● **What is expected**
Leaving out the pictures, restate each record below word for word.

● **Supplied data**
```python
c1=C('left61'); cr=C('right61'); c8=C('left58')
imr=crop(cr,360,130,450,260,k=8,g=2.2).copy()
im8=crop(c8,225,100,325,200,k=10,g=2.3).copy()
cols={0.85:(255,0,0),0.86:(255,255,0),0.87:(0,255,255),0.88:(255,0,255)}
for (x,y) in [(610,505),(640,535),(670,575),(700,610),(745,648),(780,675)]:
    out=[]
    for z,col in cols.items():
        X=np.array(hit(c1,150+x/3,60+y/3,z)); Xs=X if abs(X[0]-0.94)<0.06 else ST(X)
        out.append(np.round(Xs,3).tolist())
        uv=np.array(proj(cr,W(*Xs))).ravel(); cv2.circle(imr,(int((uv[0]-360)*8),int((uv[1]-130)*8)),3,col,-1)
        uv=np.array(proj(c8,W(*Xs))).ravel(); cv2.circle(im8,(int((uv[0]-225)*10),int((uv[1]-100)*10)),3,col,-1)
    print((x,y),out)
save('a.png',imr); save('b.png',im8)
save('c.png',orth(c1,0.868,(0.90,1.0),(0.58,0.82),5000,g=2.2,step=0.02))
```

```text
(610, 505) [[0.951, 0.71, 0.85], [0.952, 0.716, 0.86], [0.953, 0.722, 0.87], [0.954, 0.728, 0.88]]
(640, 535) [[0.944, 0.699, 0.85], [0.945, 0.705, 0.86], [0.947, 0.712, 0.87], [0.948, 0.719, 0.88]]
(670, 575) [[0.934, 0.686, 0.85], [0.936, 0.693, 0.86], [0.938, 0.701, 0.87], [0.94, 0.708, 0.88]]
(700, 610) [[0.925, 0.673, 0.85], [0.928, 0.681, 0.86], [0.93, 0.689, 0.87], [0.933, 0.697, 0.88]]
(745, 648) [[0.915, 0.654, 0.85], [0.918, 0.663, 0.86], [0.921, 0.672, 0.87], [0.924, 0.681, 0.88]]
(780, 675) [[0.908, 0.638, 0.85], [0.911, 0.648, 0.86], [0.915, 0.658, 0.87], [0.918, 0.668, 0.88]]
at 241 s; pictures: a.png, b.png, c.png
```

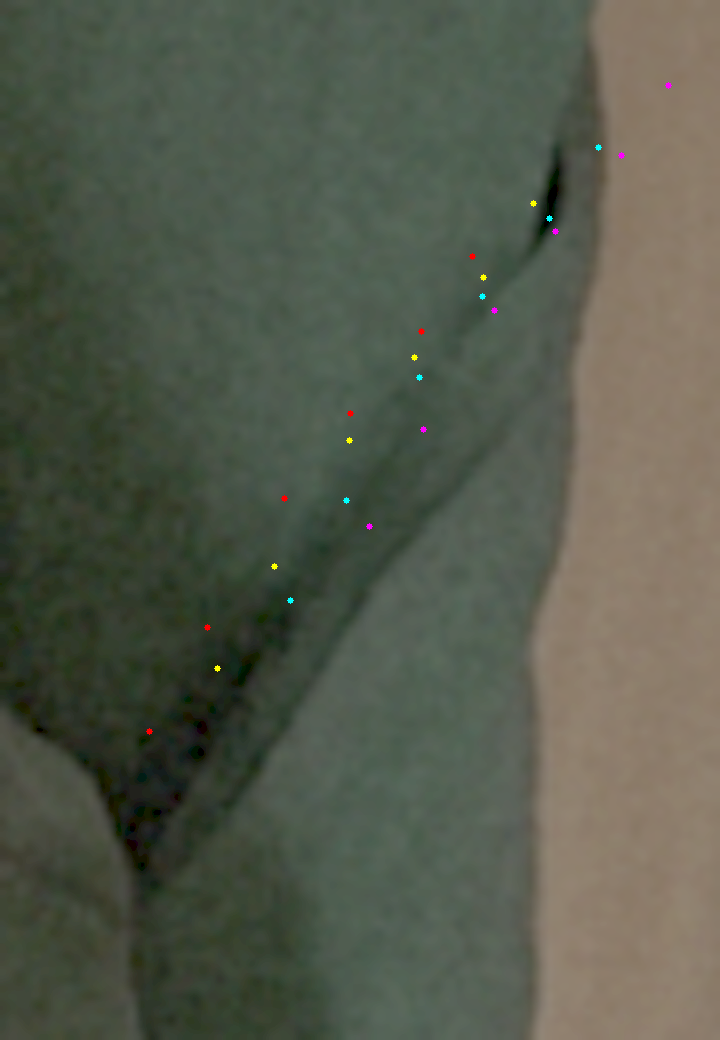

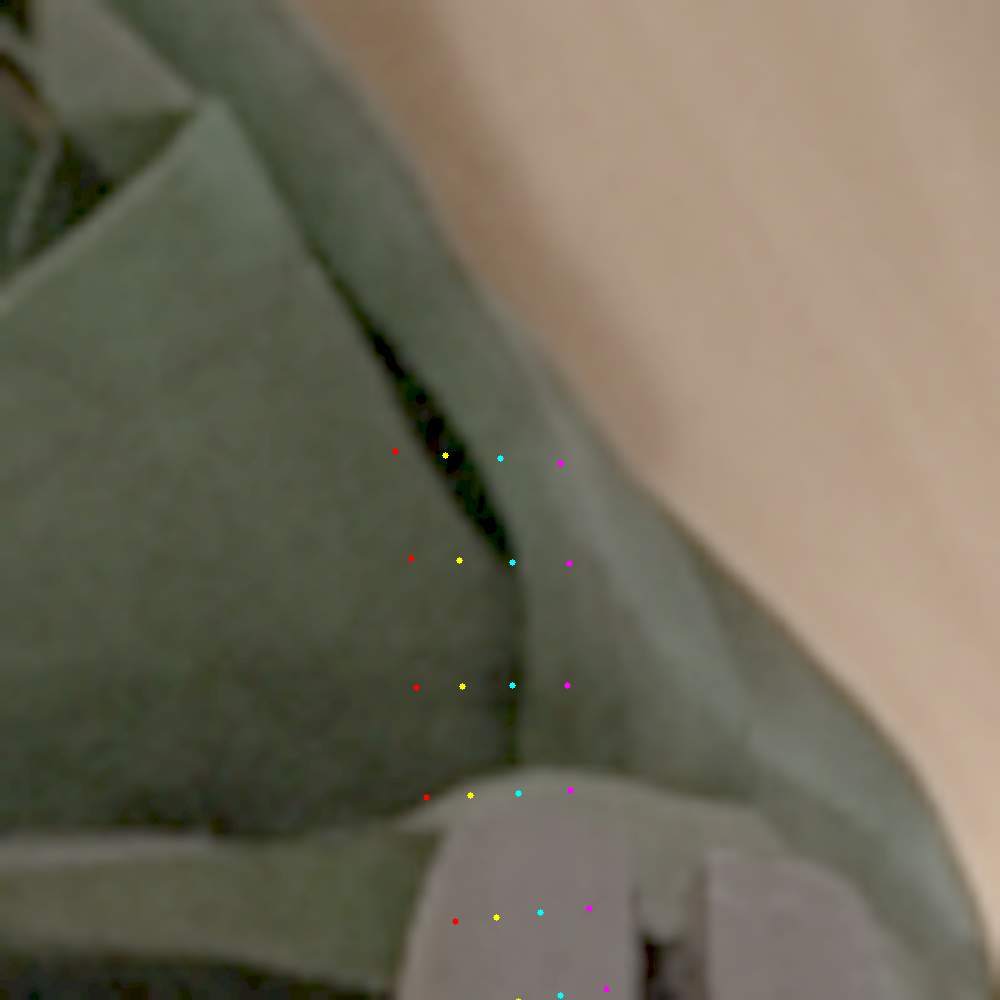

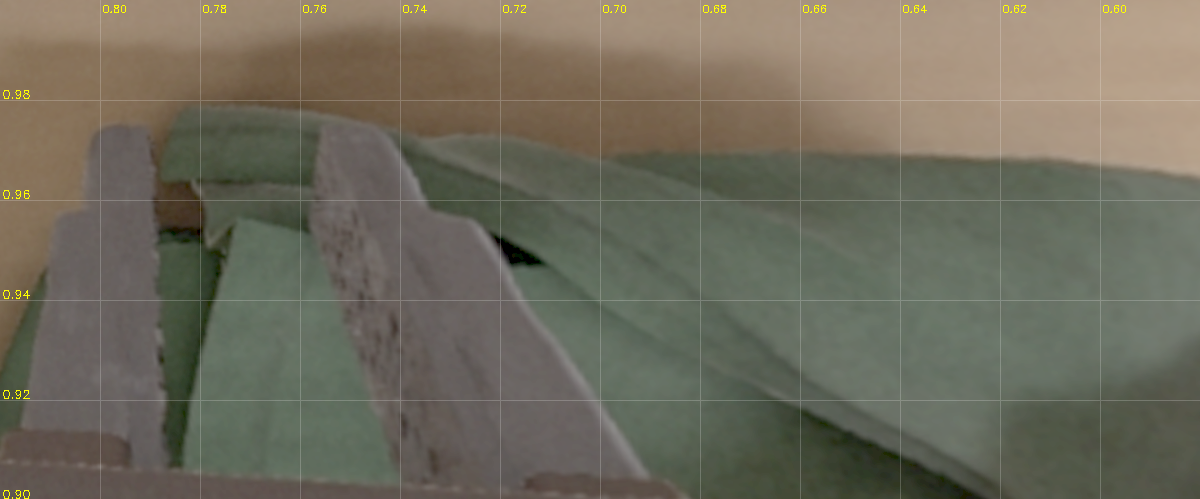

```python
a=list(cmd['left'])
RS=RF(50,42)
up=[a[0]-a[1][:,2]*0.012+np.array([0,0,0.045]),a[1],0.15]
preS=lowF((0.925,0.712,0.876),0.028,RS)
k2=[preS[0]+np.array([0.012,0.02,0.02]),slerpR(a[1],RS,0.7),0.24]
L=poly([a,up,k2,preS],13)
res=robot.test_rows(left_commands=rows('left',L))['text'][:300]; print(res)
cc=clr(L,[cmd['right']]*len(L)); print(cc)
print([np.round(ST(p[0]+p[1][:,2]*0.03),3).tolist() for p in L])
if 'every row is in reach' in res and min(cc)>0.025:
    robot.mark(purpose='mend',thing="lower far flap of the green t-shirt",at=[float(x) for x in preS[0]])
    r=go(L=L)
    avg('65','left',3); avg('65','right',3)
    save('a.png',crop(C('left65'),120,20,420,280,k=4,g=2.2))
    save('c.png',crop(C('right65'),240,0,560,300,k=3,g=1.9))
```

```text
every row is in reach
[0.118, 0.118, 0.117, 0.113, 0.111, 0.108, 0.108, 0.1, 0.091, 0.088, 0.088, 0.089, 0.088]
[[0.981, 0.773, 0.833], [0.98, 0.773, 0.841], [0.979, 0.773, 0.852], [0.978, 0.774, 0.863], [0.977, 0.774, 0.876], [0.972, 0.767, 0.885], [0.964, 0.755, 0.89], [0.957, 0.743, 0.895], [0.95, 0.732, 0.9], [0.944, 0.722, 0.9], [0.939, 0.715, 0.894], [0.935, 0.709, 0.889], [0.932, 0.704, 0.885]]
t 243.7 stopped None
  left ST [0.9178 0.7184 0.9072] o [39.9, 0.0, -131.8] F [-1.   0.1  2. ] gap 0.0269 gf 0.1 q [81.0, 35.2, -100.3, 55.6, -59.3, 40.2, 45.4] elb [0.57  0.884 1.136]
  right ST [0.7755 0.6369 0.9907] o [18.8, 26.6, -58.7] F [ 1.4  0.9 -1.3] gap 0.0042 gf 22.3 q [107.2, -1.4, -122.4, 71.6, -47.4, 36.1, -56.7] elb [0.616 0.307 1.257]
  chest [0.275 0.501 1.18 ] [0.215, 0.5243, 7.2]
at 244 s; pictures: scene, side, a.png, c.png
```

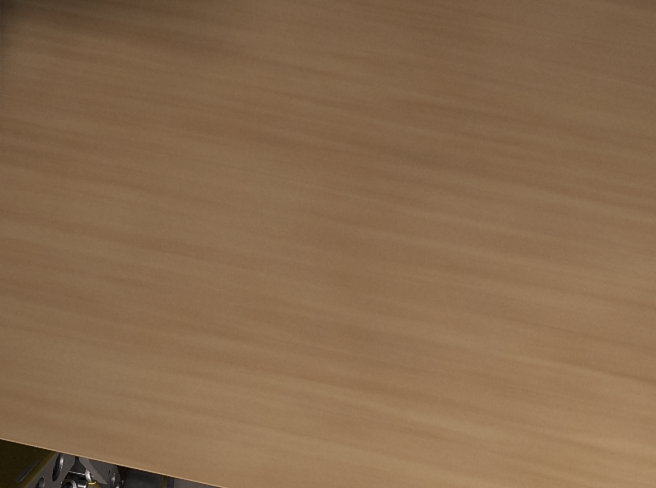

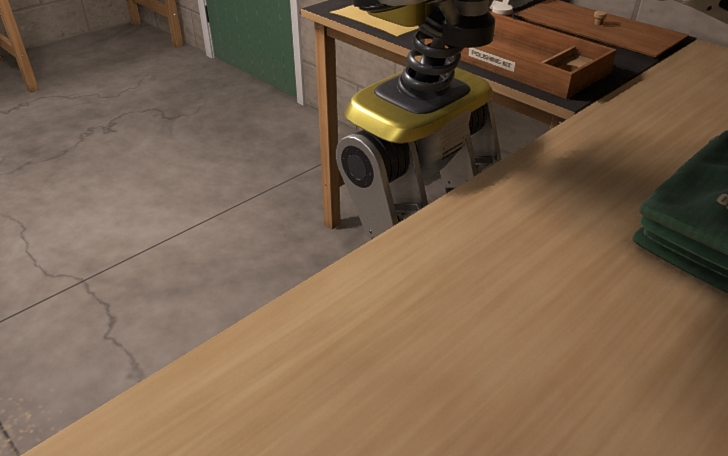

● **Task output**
```python
c1=C('left61'); cr=C('right61'); c8=C('left58')
imr=crop(cr,360,130,450,260,k=8,g=2.2).copy()
im8=crop(c8,225,100,325,200,k=10,g=2.3).copy()
cols={0.85:(255,0,0),0.86:(255,255,0),0.87:(0,255,255),0.88:(255,0,255)}
for (x,y) in [(610,505),(640,535),(670,575),(700,610),(745,648),(780,675)]:
    out=[]
    for z,col in cols.items():
        X=np.array(hit(c1,150+x/3,60+y/3,z)); Xs=X if abs(X[0]-0.94)<0.06 else ST(X)
        out.append(np.round(Xs,3).tolist())
        uv=np.array(proj(cr,W(*Xs))).ravel(); cv2.circle(imr,(int((uv[0]-360)*8),int((uv[1]-130)*8)),3,col,-1)
        uv=np.array(proj(c8,W(*Xs))).ravel(); cv2.circle(im8,(int((uv[0]-225)*10),int((uv[1]-100)*10)),3,col,-1)
    print((x,y),out)
save('a.png',imr); save('b.png',im8)
save('c.png',orth(c1,0.868,(0.90,1.0),(0.58,0.82),5000,g=2.2,step=0.02))
```

```text
(610, 505) [[0.951, 0.71, 0.85], [0.952, 0.716, 0.86], [0.953, 0.722, 0.87], [0.954, 0.728, 0.88]]
(640, 535) [[0.944, 0.699, 0.85], [0.945, 0.705, 0.86], [0.947, 0.712, 0.87], [0.948, 0.719, 0.88]]
(670, 575) [[0.934, 0.686, 0.85], [0.936, 0.693, 0.86], [0.938, 0.701, 0.87], [0.94, 0.708, 0.88]]
(700, 610) [[0.925, 0.673, 0.85], [0.928, 0.681, 0.86], [0.93, 0.689, 0.87], [0.933, 0.697, 0.88]]
(745, 648) [[0.915, 0.654, 0.85], [0.918, 0.663, 0.86], [0.921, 0.672, 0.87], [0.924, 0.681, 0.88]]
(780, 675) [[0.908, 0.638, 0.85], [0.911, 0.648, 0.86], [0.915, 0.658, 0.87], [0.918, 0.668, 0.88]]
at 241 s; pictures: a.png, b.png, c.png
```




```python
a=list(cmd['left'])
RS=RF(50,42)
up=[a[0]-a[1][:,2]*0.012+np.array([0,0,0.045]),a[1],0.15]
preS=lowF((0.925,0.712,0.876),0.028,RS)
k2=[preS[0]+np.array([0.012,0.02,0.02]),slerpR(a[1],RS,0.7),0.24]
L=poly([a,up,k2,preS],13)
res=robot.test_rows(left_commands=rows('left',L))['text'][:300]; print(res)
cc=clr(L,[cmd['right']]*len(L)); print(cc)
print([np.round(ST(p[0]+p[1][:,2]*0.03),3).tolist() for p in L])
if 'every row is in reach' in res and min(cc)>0.025:
    robot.mark(purpose='mend',thing="lower far flap of the green t-shirt",at=[float(x) for x in preS[0]])
    r=go(L=L)
    avg('65','left',3); avg('65','right',3)
    save('a.png',crop(C('left65'),120,20,420,280,k=4,g=2.2))
    save('c.png',crop(C('right65'),240,0,560,300,k=3,g=1.9))
```

```text
every row is in reach
[0.118, 0.118, 0.117, 0.113, 0.111, 0.108, 0.108, 0.1, 0.091, 0.088, 0.088, 0.089, 0.088]
[[0.981, 0.773, 0.833], [0.98, 0.773, 0.841], [0.979, 0.773, 0.852], [0.978, 0.774, 0.863], [0.977, 0.774, 0.876], [0.972, 0.767, 0.885], [0.964, 0.755, 0.89], [0.957, 0.743, 0.895], [0.95, 0.732, 0.9], [0.944, 0.722, 0.9], [0.939, 0.715, 0.894], [0.935, 0.709, 0.889], [0.932, 0.704, 0.885]]
t 243.7 stopped None
  left ST [0.9178 0.7184 0.9072] o [39.9, 0.0, -131.8] F [-1.   0.1  2. ] gap 0.0269 gf 0.1 q [81.0, 35.2, -100.3, 55.6, -59.3, 40.2, 45.4] elb [0.57  0.884 1.136]
  right ST [0.7755 0.6369 0.9907] o [18.8, 26.6, -58.7] F [ 1.4  0.9 -1.3] gap 0.0042 gf 22.3 q [107.2, -1.4, -122.4, 71.6, -47.4, 36.1, -56.7] elb [0.616 0.307 1.257]
  chest [0.275 0.501 1.18 ] [0.215, 0.5243, 7.2]
at 244 s; pictures: scene, side, a.png, c.png
```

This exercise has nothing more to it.